My recent affair with loss, having lost my father, and aunt on my mom's side the same weekend, meant that I had to deal with a plethora of emotions within a short time frame. I was bombarded with varying colors of sadness and emptiness. What I also faced though, were the emotions of other people and during this time, I learned some valuable lessons in learning how to better handle difficult emotions, as well as how to deal with the difficult emotions of others, how to allow yours to coexist with others', and how one can exist between the two. It is impossible to isolate yourself completely from others and to solely work on your own emotions in a time such as death, as you will quickly find that everyone around you will require multitudes of support, either emotionally or practically, and to isolate yourself only hurts yourself by prolonging your depressive state, and that of others around you.
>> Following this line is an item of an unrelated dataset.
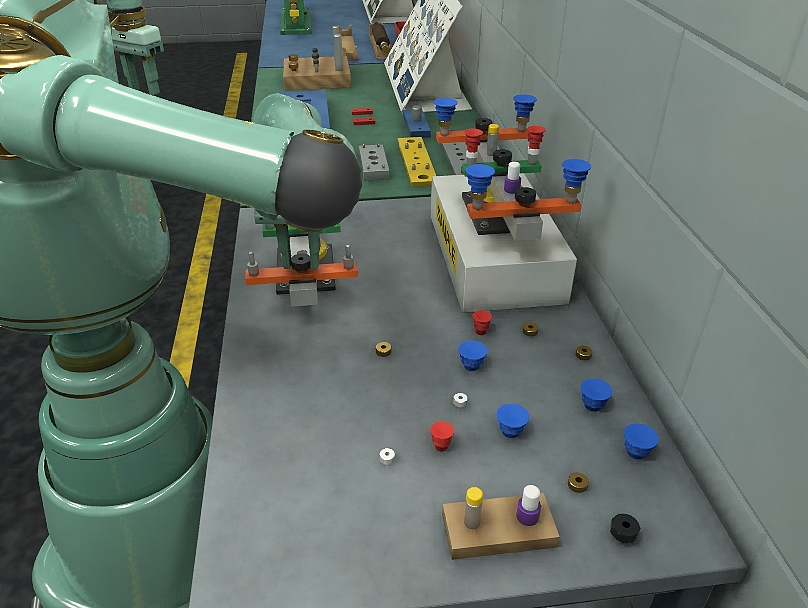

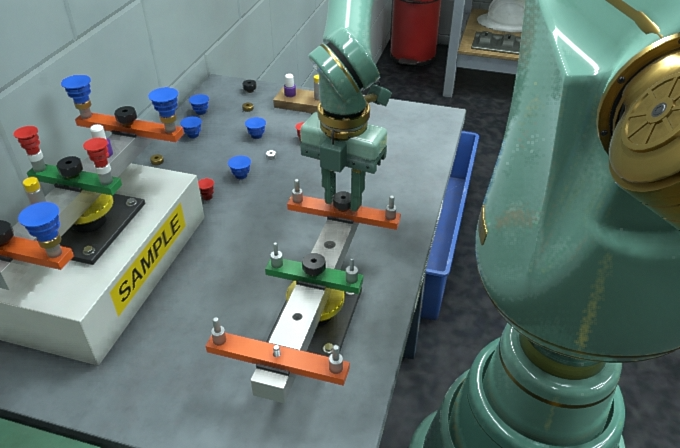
I pride myself on being able to work through and understand my own emotions, but one thing this experience has taught me, is how to face my own emotions and to work through them, while ALSO working through the emotions of others and offering support. Mutual support was the only way I was able to get through this period. My default response and procedure to negative emotion was failing me, and I was at a loss for emotional stability, seeing confusion within my own emotions. This is rather rare for me so the experience was unsettling to say the least. I needed external help, and a way to help identify my own emotions. Seeing them in others, talking to others, helps to give me a greater language to help identify my own emotional nuances deep inside. External references do not dictate the language I should clarify, that comes from within, but "checking" my emotions is akin to a spell check of my internal landscape.

Though I am technically still in this process of grieving, as my father's funeral will be held this Saturday, and I will be giving the Eulogy, the emotional strife attached to death of a loved one has more or less passed, well, the hardest, most blunt edge of loss has passed. I am sure I will "relapse" with negative emotion down the road and that is completely normal to feel. But what I found very intriguing through all of this, was seeing everyone around me work through their emotions. I didn't have to talk to everyone, since most opened up to me on their own accord, and the things they said about my dad, their memories of him, what they were feeling, the questions they asked of me as a form of emotional reassurance, showed me so much of the inner workings of their emotional space. I feel as though I was given the keys to the greatest encyclopedia of emotion and feelings, by witnessing people in a state of loss. Since I was going through many of the same feelings, it felt as though I was sitting in Spanish class reading a text, while hearing the audio to it run at the same time. I was seeing their emotion, talking and sharing that emotion with them, and at the same time, feeling much of the same of that particular emotion, with them. It was truly a unique experience. Typically, I am either in pain, or others are, so I am only able to build my knowledge of emotion from a single face at a time. I felt in this instance, I was manipulating and understanding these various emotions like a 3 dimensional object in a computer modeling program and seeing it from all angles.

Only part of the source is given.